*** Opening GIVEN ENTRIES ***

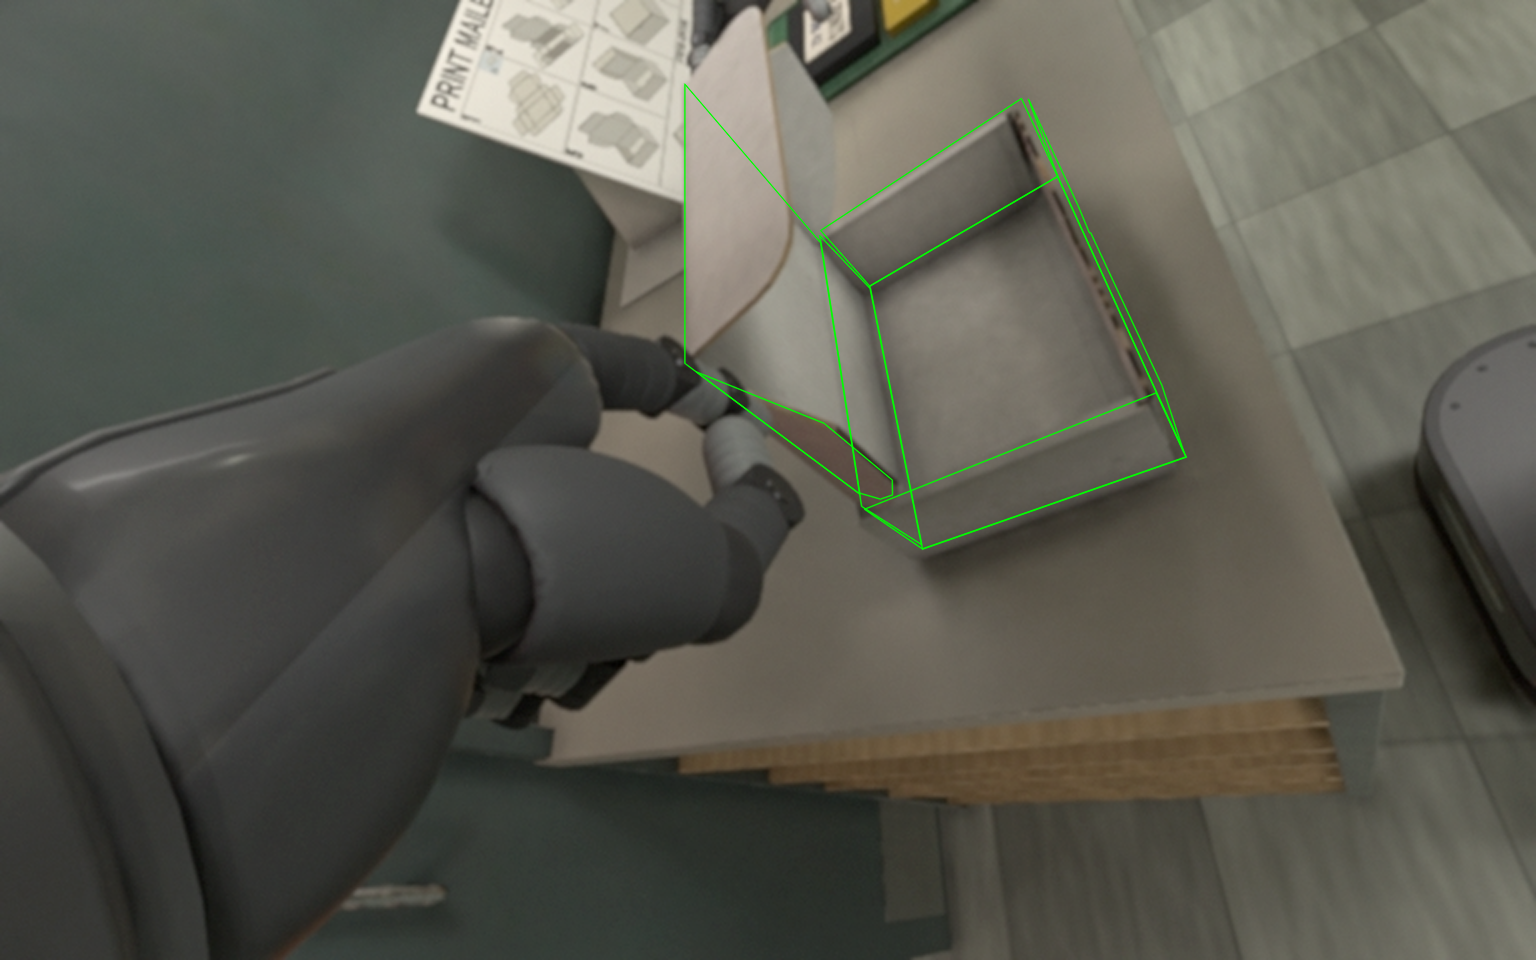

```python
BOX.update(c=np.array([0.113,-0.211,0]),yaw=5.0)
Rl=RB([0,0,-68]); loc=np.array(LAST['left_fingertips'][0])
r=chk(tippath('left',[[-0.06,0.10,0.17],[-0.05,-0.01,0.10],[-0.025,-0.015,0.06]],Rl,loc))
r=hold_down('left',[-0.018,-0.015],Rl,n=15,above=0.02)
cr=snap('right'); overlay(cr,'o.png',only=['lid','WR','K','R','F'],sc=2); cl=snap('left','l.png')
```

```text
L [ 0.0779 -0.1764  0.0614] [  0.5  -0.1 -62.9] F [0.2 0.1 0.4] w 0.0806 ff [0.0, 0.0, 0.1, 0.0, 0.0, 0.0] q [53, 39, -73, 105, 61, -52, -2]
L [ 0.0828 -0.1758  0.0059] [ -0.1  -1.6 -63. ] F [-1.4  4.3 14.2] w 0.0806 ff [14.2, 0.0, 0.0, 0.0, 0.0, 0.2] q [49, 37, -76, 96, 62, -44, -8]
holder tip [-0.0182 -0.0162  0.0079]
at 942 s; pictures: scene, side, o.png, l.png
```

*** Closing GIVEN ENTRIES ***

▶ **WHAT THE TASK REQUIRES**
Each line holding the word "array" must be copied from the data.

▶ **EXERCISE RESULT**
BOX.update(c=np.array([0.113,-0.211,0]),yaw=5.0)
Rl=RB([0,0,-68]); loc=np.array(LAST['left_fingertips'][0])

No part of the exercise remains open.